Cli-fi, coined in 2007 by freelance news reporter and climate activist Dan Bloom, deals with climate change as its primary focus. The genre has grown in popularity since the 2010s and has more recently broken into mainstream media. The 2021 film, Don’t Look Up features a star-studded cast, from Meryl Streep to Jennifer Lawrence. Within a single week, it set a new record for the highest viewing hours before continuing to become the second-most-watched movie on Netflix within 28 days of release.
“I am an optimist myself. I hope cli-fi can help readers and movie-goers break through to the side of optimism and hope”
Don’t Look Up is a clear example of cli-fi’s emergence as a genre to watch.
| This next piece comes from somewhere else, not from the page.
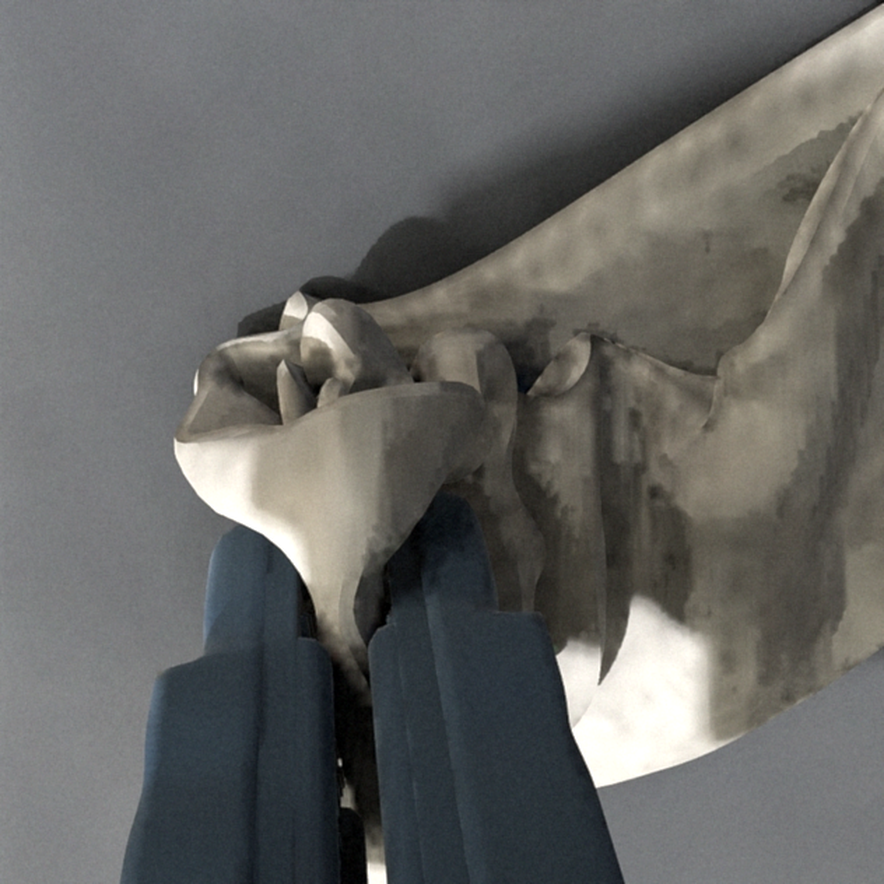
But is it causing fear or action? One Leeds University student states that, “After watching the film, I’ll admit I had to turn on Barbie, something safe and comforting from my childhood you know”.
However, this freeze response wasn’t the consensus. Other students reported that they, “looked for ways to stop climate change” and discovered grassroot organisations in Leeds such as Buy Nowt LS6.
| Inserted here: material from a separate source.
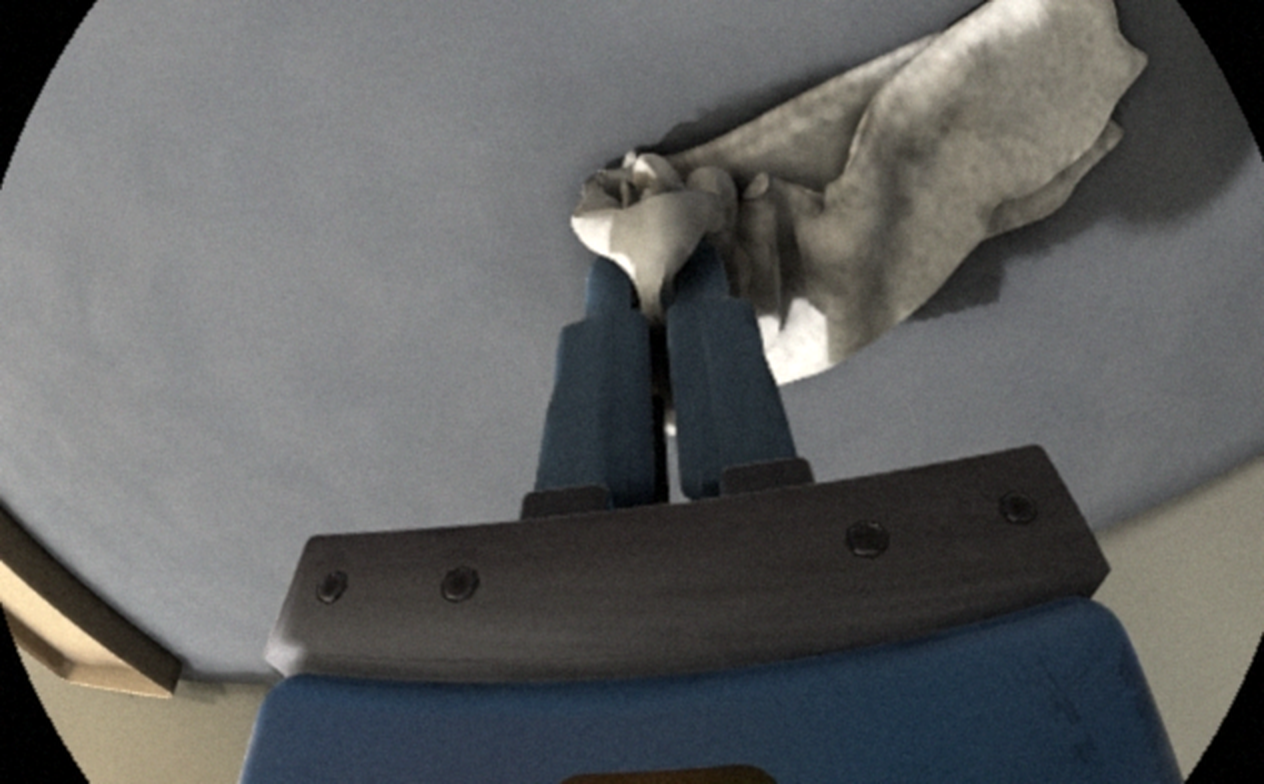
A few mentioned that The Last of Us encouraged them to learn more about the climate crisis, especially after seeing the detailed sets of uninhabited cities reclaimed by nature.
Amassing 8.2 million viewers across all platforms by the season’s finale, TLOU is a 2023 post-apocalyptic TV series based on the video game by the same name. Creative director, Neil Druckmann, discusses his desire to subvert the survival games landscapes which are typically “bleak and serious”. Instead, the plot is told through “environmental storytelling,” and is “really about the interesting contrasts that exist within this world.”
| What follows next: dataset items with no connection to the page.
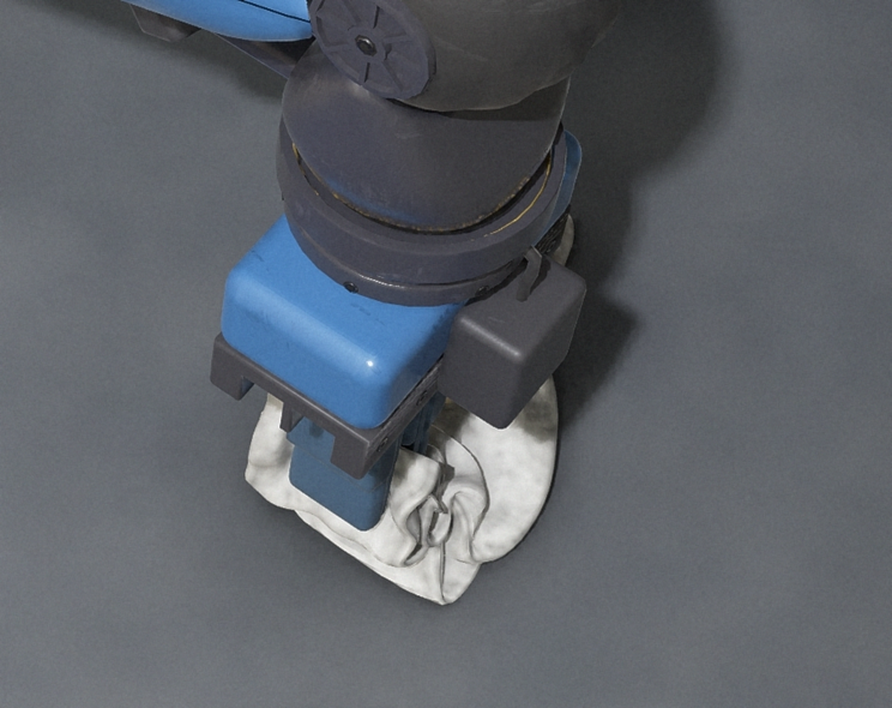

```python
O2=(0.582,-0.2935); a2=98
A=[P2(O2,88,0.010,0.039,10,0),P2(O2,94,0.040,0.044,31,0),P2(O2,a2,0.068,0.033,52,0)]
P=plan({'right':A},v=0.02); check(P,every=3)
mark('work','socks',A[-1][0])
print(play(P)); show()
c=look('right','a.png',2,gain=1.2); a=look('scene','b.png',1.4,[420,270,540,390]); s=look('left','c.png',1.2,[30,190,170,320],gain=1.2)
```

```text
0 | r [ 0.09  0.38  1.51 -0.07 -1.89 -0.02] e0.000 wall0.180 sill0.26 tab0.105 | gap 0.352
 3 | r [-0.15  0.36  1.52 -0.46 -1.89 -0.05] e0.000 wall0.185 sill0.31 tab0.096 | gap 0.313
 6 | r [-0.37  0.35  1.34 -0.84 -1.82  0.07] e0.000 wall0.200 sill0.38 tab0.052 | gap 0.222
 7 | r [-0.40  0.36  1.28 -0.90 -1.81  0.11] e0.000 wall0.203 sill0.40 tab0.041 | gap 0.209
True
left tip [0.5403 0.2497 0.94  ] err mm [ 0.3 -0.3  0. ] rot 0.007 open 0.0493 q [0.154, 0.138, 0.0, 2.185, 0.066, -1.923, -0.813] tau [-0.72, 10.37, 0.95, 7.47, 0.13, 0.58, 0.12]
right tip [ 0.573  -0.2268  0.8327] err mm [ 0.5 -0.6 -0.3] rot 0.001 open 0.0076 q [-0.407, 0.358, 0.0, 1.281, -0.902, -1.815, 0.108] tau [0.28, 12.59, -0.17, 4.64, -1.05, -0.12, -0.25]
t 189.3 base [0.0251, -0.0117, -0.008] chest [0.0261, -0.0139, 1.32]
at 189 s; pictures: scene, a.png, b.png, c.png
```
…these climate issues are not something children encounter as they grow older; they are born into our world and into its changing environment.
What is so interesting about cli-fi is the genre’s audience range. From children’s fiction to adult’s, artists acknowledge that the future of humanity and the fate of the planet are intertwined. Unrestricted to just thrilling blockbusters, the likes of Princess Monoke offer cli-fi to younger audiences.
During an interview with Pixar’s creative officer John Lasseter, creator of Princess Monoke Hayao Miyazaki spoke about his presentation of climate change in his work as something that is “just a part of our natural surroundings and its sort of my common sense to depict it. For example, I tell my artists and the team that we are working with to make it look smogier, then it looks more like the actual surroundings that we live in…So, it’s the kind of landscape that our children and we are used to living in.”.
Miyazaki wisely acknowledges that these climate issues are not something children encounter as they grow older; they are born into our world and into its changing environment.
But some are concerned about the genre’s impact. A 2018 study in the journal Environmental Humanities found that cli-fi readers were more concerned about the climate crisis than non-readers. A discovery that may appear positive, but shrouds the reality that cli-fi was associated with “intensely negative emotions”.
Founder of the term, Dan Bloom states, “I am an optimist myself. I hope cli-fi can help readers and movie-goers break through to the side of optimism and hope”. While cli-fi can evoke bleak emotions, the genre’s goal is not to encourage a static response. Some Leeds students stressed the importance of local action as well: “You can’t stop the meteor yourself, but you can recycle”.
As cli-fi continues to grow with the release of Christain Petzold’s Afire and Ben Okri’s Tiger Work: Poems, Stories, and Essays About Climate Change, we must use the genre’s emergence as a way to raise awareness of the climate crisis and spur audiences to take climate action.